Canada has been able to successfully achieve this robust economic status through careful monetary and fiscal policy planning. According to David Longworth of the Bank of Canada, Canada's economy's strength comes from the basic value of money that is a result of the country's controlled inflation efforts. With a controlled inflation, inflation is low, stable and predictable, which means that the Canadian dollar remains stable, valuable and thus encourages consumers to spend. Spend then leads to the prosperous economy. According to Longworth, "the reason (the bank) insist on keeping inflation in line is because this is the best contribution the bank can make to a healthy economy." In other words, keeping inflation low, stable and predictable is key to keeping the economy "on the smoothest possible track for long-lasting economic growth and job creation," says Longworth. By doing this, the Canadian public and private monetary policy is able to avoid an inflationary "boom-and-bust" cycle is one of the leading causes to recessions and increased rates of unemployment. "To put it another way, the Bank's focus on inflation means that the gap between the potential and actual performance of the economy can be kept as narrow as possible."

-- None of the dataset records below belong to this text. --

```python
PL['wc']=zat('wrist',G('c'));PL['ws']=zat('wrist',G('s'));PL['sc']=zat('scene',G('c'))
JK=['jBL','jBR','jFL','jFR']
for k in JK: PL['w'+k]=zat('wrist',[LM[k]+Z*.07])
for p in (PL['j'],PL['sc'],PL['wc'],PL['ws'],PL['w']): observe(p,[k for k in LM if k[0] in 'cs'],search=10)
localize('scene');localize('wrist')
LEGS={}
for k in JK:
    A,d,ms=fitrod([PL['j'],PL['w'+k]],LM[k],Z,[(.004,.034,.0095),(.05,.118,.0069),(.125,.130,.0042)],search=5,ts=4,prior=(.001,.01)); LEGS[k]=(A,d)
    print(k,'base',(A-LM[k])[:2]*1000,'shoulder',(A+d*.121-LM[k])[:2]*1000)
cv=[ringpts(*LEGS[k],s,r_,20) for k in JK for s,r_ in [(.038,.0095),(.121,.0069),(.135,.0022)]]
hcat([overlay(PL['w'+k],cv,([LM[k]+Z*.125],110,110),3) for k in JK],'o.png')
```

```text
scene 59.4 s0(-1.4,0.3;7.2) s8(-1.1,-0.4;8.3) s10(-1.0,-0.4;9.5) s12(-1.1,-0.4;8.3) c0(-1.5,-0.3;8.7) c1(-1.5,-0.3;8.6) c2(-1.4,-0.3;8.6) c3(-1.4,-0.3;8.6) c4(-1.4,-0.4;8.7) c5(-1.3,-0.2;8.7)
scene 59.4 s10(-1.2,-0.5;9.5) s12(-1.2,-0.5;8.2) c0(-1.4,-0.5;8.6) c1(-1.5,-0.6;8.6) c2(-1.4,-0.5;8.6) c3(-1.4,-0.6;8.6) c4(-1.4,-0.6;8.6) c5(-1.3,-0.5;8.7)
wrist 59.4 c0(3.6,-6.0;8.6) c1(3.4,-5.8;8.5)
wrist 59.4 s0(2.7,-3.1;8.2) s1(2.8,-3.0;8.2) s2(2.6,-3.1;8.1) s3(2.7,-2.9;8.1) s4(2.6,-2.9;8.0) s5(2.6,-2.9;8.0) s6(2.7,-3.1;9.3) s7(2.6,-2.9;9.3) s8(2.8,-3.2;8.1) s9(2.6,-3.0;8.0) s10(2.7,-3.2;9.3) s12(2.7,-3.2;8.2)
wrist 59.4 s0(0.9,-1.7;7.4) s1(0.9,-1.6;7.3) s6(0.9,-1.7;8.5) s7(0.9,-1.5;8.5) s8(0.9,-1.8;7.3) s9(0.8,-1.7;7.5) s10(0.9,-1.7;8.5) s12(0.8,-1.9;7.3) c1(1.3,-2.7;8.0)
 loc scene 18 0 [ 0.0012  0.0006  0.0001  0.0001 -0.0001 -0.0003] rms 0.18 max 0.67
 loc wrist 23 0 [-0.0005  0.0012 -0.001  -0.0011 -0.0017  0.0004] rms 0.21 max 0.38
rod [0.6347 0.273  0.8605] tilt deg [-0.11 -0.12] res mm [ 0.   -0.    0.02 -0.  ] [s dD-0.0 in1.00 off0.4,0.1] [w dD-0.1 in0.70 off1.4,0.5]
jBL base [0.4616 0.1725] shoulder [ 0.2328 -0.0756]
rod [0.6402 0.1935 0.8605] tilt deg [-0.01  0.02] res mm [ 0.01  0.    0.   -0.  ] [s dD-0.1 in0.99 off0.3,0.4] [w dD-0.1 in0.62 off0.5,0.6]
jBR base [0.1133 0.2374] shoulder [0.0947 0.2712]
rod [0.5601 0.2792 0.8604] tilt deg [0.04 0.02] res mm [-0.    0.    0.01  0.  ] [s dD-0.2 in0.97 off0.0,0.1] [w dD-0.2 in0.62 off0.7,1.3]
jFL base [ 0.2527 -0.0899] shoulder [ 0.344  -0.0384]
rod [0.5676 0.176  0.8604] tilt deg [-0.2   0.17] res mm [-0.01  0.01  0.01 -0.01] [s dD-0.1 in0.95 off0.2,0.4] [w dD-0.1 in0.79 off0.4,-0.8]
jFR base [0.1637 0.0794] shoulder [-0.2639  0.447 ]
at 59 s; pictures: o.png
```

III. The Negative Side of the Canadian Economy
On the flip side of the careful monetary policy planning is the government's fiscal policy planning, or, according to some, lack of planning. According to Pierre Fortin, Canada is currently facing a looming fiscal problem that is essentially macroeconomic in nature. According to Fortin, the essential problem for Canada is its uncontrolled public debt, which is fourth behind only Belgium, Greece and Italy. Fortin states that the rising government indebtedness has "three major consequences." First, over time it will make the country poorer due to its crowding out of investment and foreign debt and higher tax rates. Second, the public finance sectors, such as discussed above, will become destablilized and more sensitive to variations in interest rates. Finally, the expanding interest payments on these debts require citizens to receive "declining amounts of public goods and services in exchange for rising taxes." This generates deep frustration and "contaminates the quality of democratic life." Because all three of these elements are starting to show signs of existence in Canada, the excellent standing of Canada's economy that exist today is in jeopardy.
IV. The Increase in Foreign Investment
As a result of Canada's strong economic status, many foreign investors have been attracted to the country, which has led to numerous foreign corporate takeovers. However, according to statistics, this increase in foreign investors has not created a hollowing out effect in corporate Canada but in fact has played a significant role in the strengthening of the economy. Statistics show that foreign investors have actually created more head-office jobs in recent years as compared to Canadian corporations. (Vieira, 2007).